Village Ford owns the space, but Anson doesn't pay rent. The dealership benefits from a heightened sense of hospitality and convenience by hosting the bagel shop, and wanted to provide the young couple with the opportunity free of charge, Rains says. "It's been a fabulous fit," says Seavitt.

Anson and his wife used the loan money to renovate the café, shutting down their IceBurg outpost and spending six months installing new equipment like a sandwich station, cooler, bagel kettle, work tables and a sink. During those six months, Anson bolstered his income by working at a local deli and using his wife's car to deliver DoorDash again, he says.
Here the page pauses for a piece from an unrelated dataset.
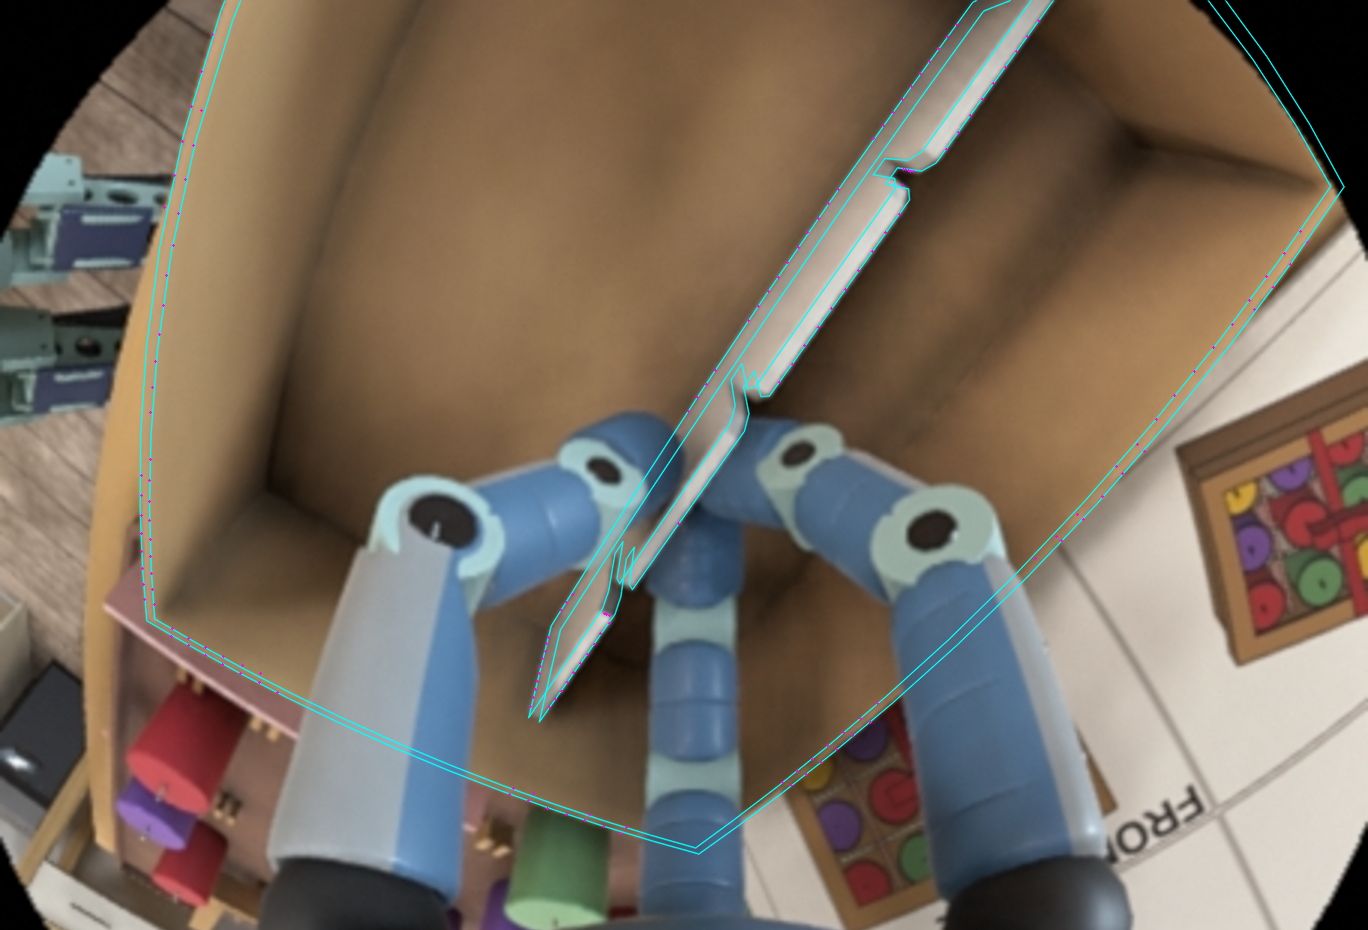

Jacob and Megan Anson run Brazen Bagels in Dearborn, Michigan.
Brandon Mata for CNBC Make It

After reopening at the dealership, Brazen Bagels established wholesale partnerships with five local bakeries and markets — no contracts, just business owners verbally agreeing to support each other, says Anson. He relied on some of those relationships "pretty heavily to stay afloat before the word got out that we were hidden inside Village Ford," he says.
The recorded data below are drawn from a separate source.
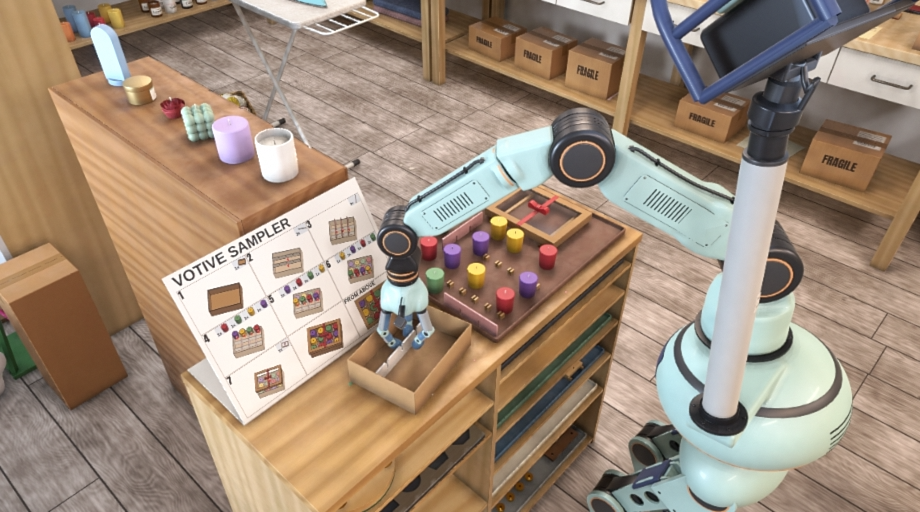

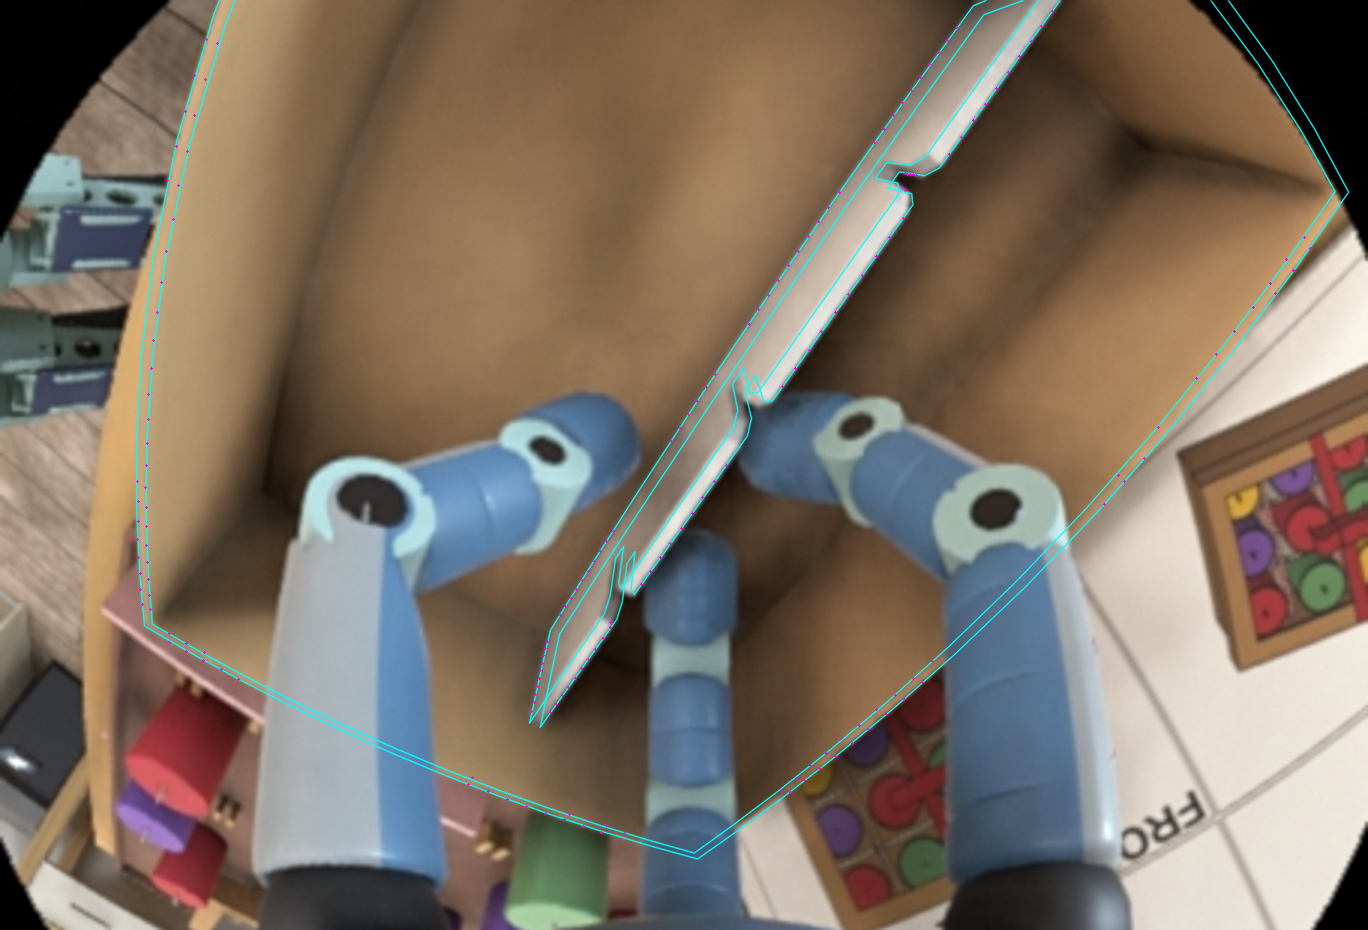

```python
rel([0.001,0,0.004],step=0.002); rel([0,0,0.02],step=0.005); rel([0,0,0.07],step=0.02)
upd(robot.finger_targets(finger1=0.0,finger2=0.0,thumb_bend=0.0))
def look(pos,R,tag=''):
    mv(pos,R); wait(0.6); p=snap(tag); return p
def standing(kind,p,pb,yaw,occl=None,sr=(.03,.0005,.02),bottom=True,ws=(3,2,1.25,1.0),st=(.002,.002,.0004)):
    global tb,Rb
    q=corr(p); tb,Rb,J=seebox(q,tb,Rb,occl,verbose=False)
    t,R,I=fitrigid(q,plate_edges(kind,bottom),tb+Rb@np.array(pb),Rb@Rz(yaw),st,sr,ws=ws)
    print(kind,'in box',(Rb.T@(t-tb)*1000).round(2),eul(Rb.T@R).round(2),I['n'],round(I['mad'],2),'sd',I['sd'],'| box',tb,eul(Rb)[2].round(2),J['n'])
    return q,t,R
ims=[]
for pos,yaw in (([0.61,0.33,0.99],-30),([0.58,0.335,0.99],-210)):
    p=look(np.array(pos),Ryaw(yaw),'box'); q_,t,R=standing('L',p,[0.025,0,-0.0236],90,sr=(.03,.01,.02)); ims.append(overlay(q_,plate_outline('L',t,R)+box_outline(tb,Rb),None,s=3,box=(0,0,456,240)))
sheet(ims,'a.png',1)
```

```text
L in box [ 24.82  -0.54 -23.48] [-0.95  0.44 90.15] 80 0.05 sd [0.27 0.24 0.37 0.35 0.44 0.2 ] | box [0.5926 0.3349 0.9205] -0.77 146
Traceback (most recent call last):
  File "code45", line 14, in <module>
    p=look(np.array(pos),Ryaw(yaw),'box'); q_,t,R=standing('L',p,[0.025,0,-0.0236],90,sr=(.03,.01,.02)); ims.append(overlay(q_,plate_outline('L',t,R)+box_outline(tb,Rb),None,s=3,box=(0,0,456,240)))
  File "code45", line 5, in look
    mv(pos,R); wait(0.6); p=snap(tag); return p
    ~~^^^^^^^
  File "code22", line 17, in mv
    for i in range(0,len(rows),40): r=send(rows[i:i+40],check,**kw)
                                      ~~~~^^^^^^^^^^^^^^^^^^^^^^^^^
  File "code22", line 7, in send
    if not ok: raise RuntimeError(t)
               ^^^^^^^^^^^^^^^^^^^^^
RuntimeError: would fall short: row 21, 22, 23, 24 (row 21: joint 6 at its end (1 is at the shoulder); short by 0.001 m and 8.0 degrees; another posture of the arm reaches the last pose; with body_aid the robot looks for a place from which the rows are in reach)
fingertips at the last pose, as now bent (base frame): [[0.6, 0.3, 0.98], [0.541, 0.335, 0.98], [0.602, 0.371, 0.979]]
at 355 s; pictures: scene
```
Today, he has one wholesale partner — a coffee shop called Kekoa Brew Co. — which sells about 28 dozen bagels per week, constituting roughly 12% of Brazen Bagels' revenue. The rest comes from the brick-and-mortar space, where regulars stop by before work, during lunch or late at night during Ramadan in a heavily Middle Eastern town.

"How often do you go to get your car fixed, and you wind up with the best bagel you're ever going to have?" says Abdullah Hammoud, the mayor of Dearborn. "I mean, very seldom."

Despite the local popularity, Anson says he has little interest in opening a second location: Right now, he enjoys having a "small, humble" business. He may potentially launch a small food truck someday, as a more sustainable extension of the brand, he says.

"I don't think a second location would make me happier," says Anson. "And I don't think there's a way it could be as good as the one that me and Megan run. ... The entire reason why we're successful is because everything has to be perfect and intentional and worked on every day."